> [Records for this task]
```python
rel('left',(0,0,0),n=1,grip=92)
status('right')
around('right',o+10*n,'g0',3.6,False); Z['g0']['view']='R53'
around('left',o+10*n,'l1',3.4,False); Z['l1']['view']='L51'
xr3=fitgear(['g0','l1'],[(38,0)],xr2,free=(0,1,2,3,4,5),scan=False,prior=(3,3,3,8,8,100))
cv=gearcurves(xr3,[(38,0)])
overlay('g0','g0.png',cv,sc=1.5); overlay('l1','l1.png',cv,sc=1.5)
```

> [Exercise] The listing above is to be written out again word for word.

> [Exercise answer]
```python
rel('left',(0,0,0),n=1,grip=92)
status('right')
around('right',o+10*n,'g0',3.6,False); Z['g0']['view']='R53'
around('left',o+10*n,'l1',3.4,False); Z['l1']['view']='L51'
xr3=fitgear(['g0','l1'],[(38,0)],xr2,free=(0,1,2,3,4,5),scan=False,prior=(3,3,3,8,8,100))
cv=gearcurves(xr3,[(38,0)])
overlay('g0','g0.png',cv,sc=1.5); overlay('l1','l1.png',cv,sc=1.5)
```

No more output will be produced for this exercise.